8 nov. 2015

La Unsa en su hora más decisiva*

                                                            Por José Luis Ramos Salinas 


El día viernes, la Asamblea Estatutaria de la Universidad Nacional de San Agustín se volvió a reunir luego de que por una orden judicial estuvieran suspendidas sus actividades desde mediados del mes de julio pasado. En ese momento,ya prácticamente se tenía concluido el Estatuto, y lo que faltaba era establecer el cronograma de elecciones para las nuevas autoridades. Así que al retomar el trabajo, la Asamblea decidió hacer todo lo que faltaba en una solasesión maratónica que concluyó casi a media noche. Sin embargo, en mi opinión, tanta celeridad no contribuye a la adecuada marcha de nuestra universidad sino que compromete gravemente su futuro.

El objetivo del nuevo Estatuto es adecuar el funcionamiento de la Unsa a la nueva ley universitaria aprobada por el Congreso el año pasado. Tal paso no es poca cosa, pues independientemente de las objeciones que tenemos respecto a la misma –como la pérdida en la práctica de la autonomía universitaria- da a las universidades públicas en general y a la nuestra en particular la oportunidad de operar cambios trascendentales que redunden en una mejora integral de la calidad académica, tanto en la formación de profesionales como en las tareas de investigación científica y producción de nuevos conocimientos. A este respecto, la comunidad académica no puede pronunciarse, pues no se ha publicado dicho documento y lo único que tenemos es un borrador que circuló vía electrónica hace unos meses. Y en estas condiciones, en las que ni siquiera tenemos acceso al Estatuto se convoca a elecciones para elegir a las nuevas autoridades de la Unsa. Algo realmente grave, si se tiene en cuenta que entre las cosas que norma el Estatuto están,  precisamente, los procesos eleccionarios.

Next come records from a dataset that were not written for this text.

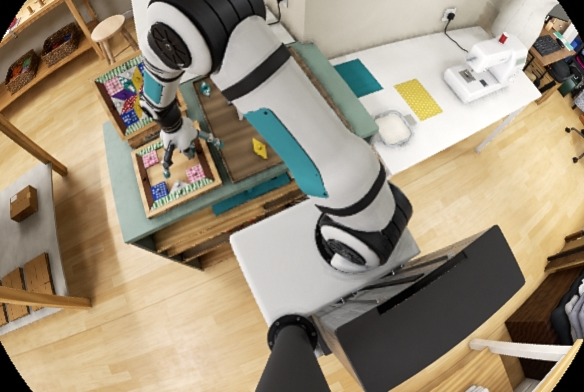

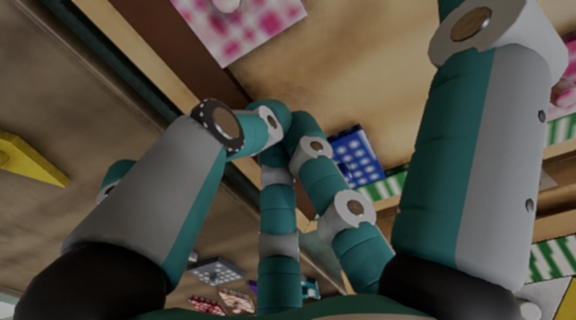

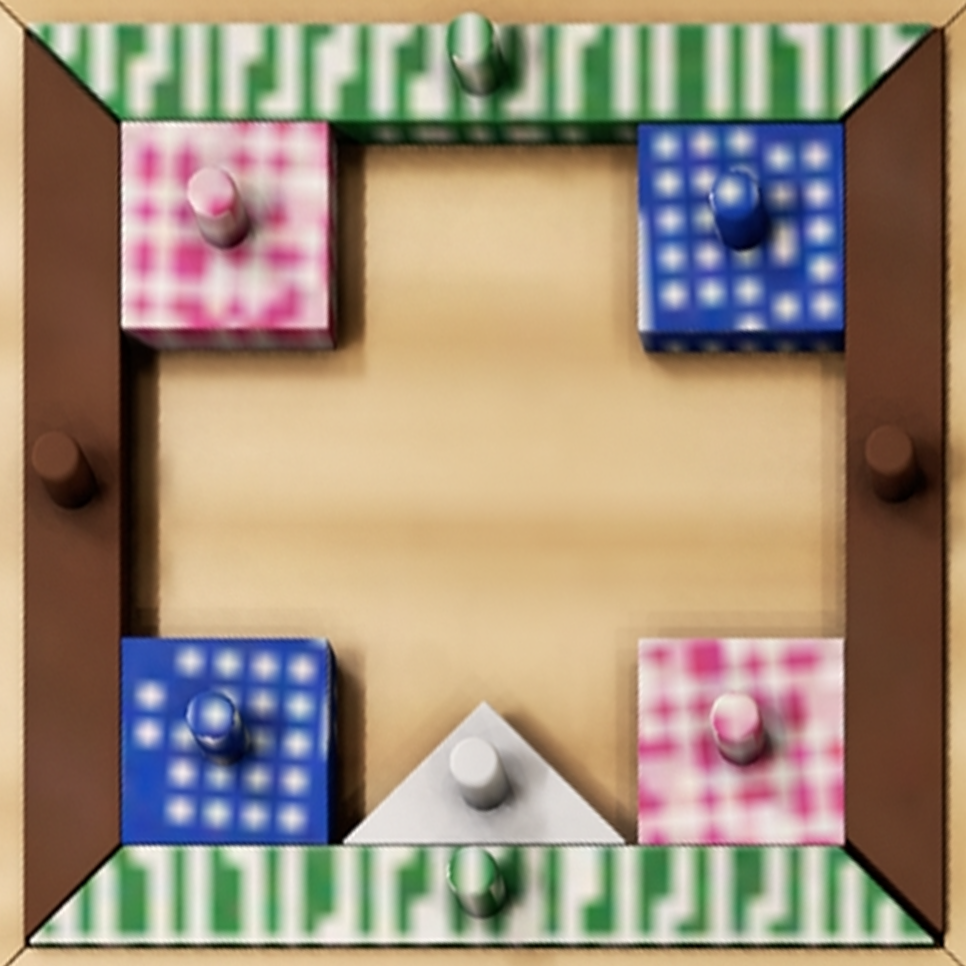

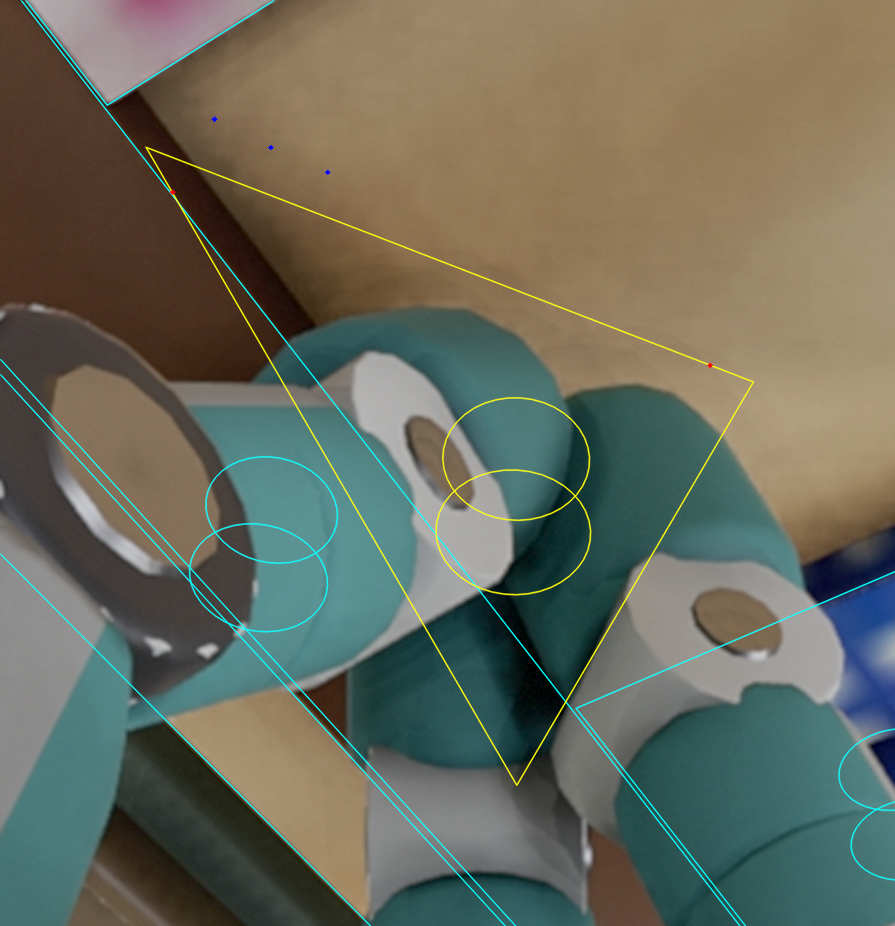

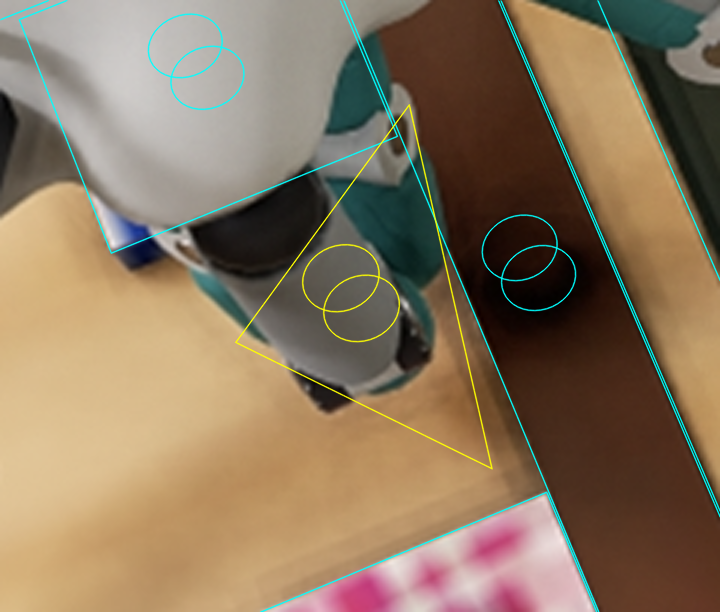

Así resulta que por declaraciones periodísticas, porque no se ha publicado ningún comunicado oficial, los más de 25 mil estudiantes y casi 2 mil docentes debemos darnos por enterados que las elecciones para elegir rector,  vicerrectores y decanos ya están en marcha. Y que hoy se conforma el comité electoral sin que nadie sepa, salvo los asambleístas, que dice el Estatuto a este respecto. Pero sí sabemos lo que dice la ley: Cada universidad pública tiene un Comité Electoral Universitario que es elegido por la Asamblea Universitaria cada vez que ocurre un proceso electoral, con una anticipación no menor de seis (6) meses previos a dicho proceso...” Y por ello nos llama poderosamente la atención que la fecha de la votación para elegir al rector y vicerrectores se haya fijado para el 27 de noviembre, pues esto significa que en lugar de los seis meses que la ley considera un tiempo prudencial para organizar una elección tan importante se le dé al comité electoral tan solo tres semanas para tan complicada tarea.

Pero si esto ya nos parece contraproducente, nos parece mucho más grave el cronograma establecido para todo el proceso: el 18 de noviembre se inscriben los candidatos y el 25 se publica quiénes están aptos para competir y dos días después es la votación, lo que quiere decir que los candidatos tendrán para hacer su campaña tan solo un día. Y eso en la práctica no es una elección democrática, sino un sorteo.

Y por qué califico tan críticamente lo que han hecho los asambleístas, pues porque esta vez no se trata de que voten varias docenas de personas, como era en la ley anterior, sino que deben participar alrededor de 30 mil votantes. Y en un día de campaña es obvio que no habrá debates entre los candidatos y ni siquiera una adecuada exposición de sus propuestas, y si a eso le añadimos que lo más probable es que los 25 mil alumnos que votarán no conocerán a los candidatos ni de nombre y mucho menos de trayectoria académica y profesional, me tengo que preguntar cuál será el criterio de los estudiantes para elegir entre uno u otro. Y hasta en los docentedebe de existir desconocimiento, pues los hay quienes solo hace unos años ingresaron a la docencia y quienes tienen poco conocimiento respecto a la trayectoria de quienes no tienen profesiones afines.

Si el argumento es que el gobierno está presionando para la elección de nuevas autoridades, habría que aclarar que el límite es el 31 de diciembre, y bien haría el comité electoral que se elija en aprovechar cada día que sea posible para que éstas sean unas elecciones en las que compitan propuestas y calidades personales, y no una en la que será la suerte la que decida los destinos de nuestra universidad.


*Publicado en mi columna de opinión denominada Letra Menuda, en el diario Noticias del 10 de noviembre del 2015, Arequipa, Perú.